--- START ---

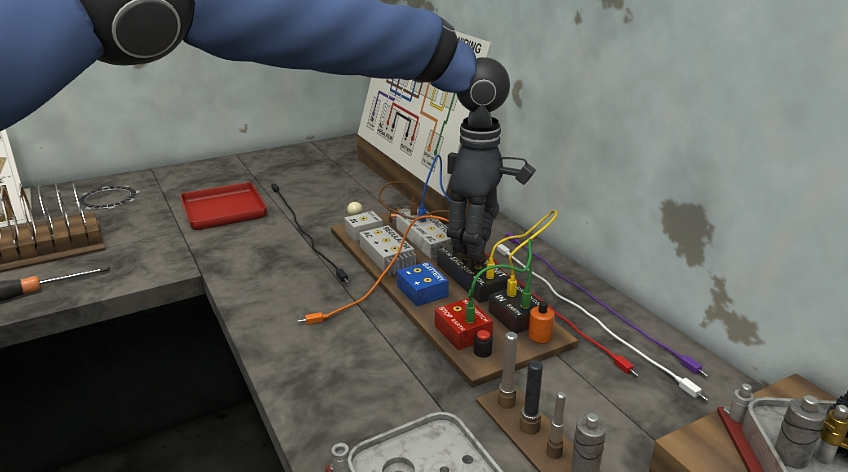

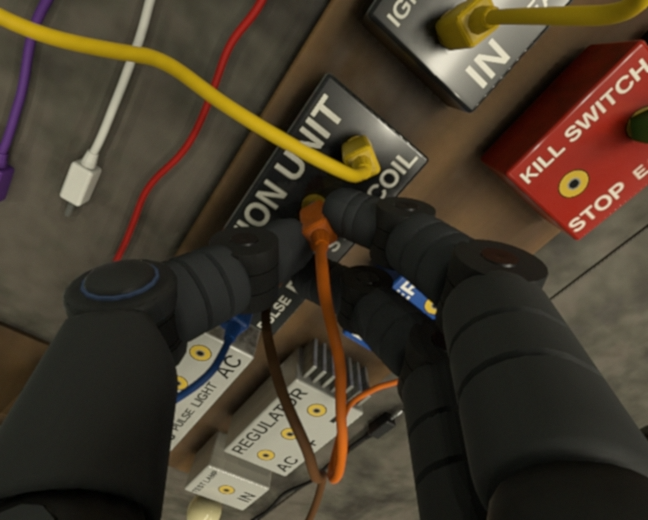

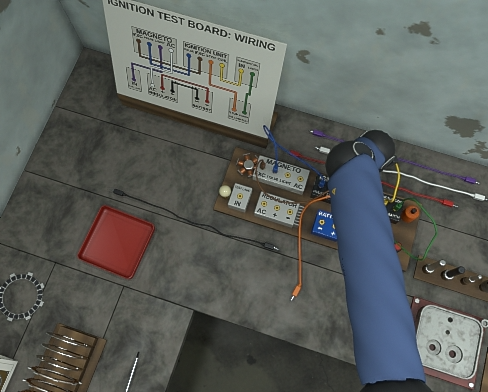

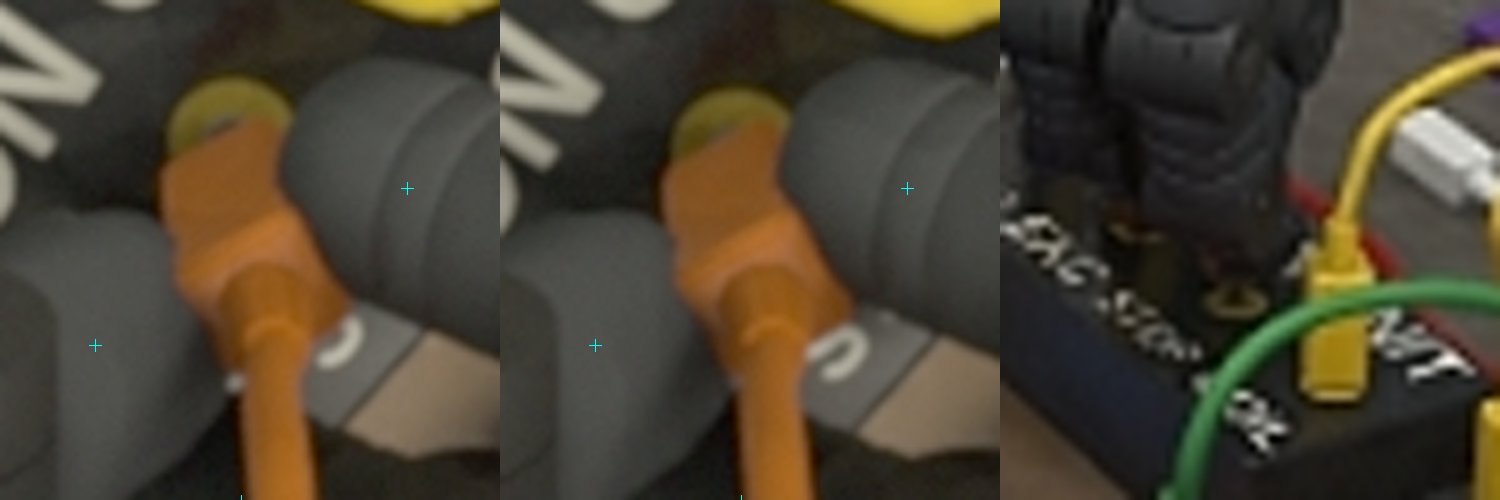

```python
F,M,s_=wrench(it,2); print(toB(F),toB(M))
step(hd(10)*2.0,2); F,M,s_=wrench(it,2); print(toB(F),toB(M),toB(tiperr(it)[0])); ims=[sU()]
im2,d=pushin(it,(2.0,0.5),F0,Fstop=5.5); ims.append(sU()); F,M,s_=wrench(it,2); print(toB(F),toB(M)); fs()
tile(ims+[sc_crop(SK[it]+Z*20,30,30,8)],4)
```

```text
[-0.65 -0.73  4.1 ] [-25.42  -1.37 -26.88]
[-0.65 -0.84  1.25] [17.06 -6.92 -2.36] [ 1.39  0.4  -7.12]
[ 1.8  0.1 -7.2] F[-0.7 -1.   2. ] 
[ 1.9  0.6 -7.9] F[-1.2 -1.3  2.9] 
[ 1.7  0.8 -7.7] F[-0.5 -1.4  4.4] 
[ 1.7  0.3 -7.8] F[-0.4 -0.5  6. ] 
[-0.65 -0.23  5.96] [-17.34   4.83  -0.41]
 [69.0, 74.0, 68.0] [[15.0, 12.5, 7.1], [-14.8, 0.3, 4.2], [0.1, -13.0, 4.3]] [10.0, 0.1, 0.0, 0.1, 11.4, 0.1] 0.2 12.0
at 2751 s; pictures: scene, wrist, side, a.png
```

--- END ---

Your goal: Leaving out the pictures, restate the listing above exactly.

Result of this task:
```python
F,M,s_=wrench(it,2); print(toB(F),toB(M))
step(hd(10)*2.0,2); F,M,s_=wrench(it,2); print(toB(F),toB(M),toB(tiperr(it)[0])); ims=[sU()]
im2,d=pushin(it,(2.0,0.5),F0,Fstop=5.5); ims.append(sU()); F,M,s_=wrench(it,2); print(toB(F),toB(M)); fs()
tile(ims+[sc_crop(SK[it]+Z*20,30,30,8)],4)
```

```text
[-0.65 -0.73  4.1 ] [-25.42  -1.37 -26.88]
[-0.65 -0.84  1.25] [17.06 -6.92 -2.36] [ 1.39  0.4  -7.12]
[ 1.8  0.1 -7.2] F[-0.7 -1.   2. ] 
[ 1.9  0.6 -7.9] F[-1.2 -1.3  2.9] 
[ 1.7  0.8 -7.7] F[-0.5 -1.4  4.4] 
[ 1.7  0.3 -7.8] F[-0.4 -0.5  6. ] 
[-0.65 -0.23  5.96] [-17.34   4.83  -0.41]
 [69.0, 74.0, 68.0] [[15.0, 12.5, 7.1], [-14.8, 0.3, 4.2], [0.1, -13.0, 4.3]] [10.0, 0.1, 0.0, 0.1, 11.4, 0.1] 0.2 12.0
at 2751 s; pictures: scene, wrist, side, a.png
```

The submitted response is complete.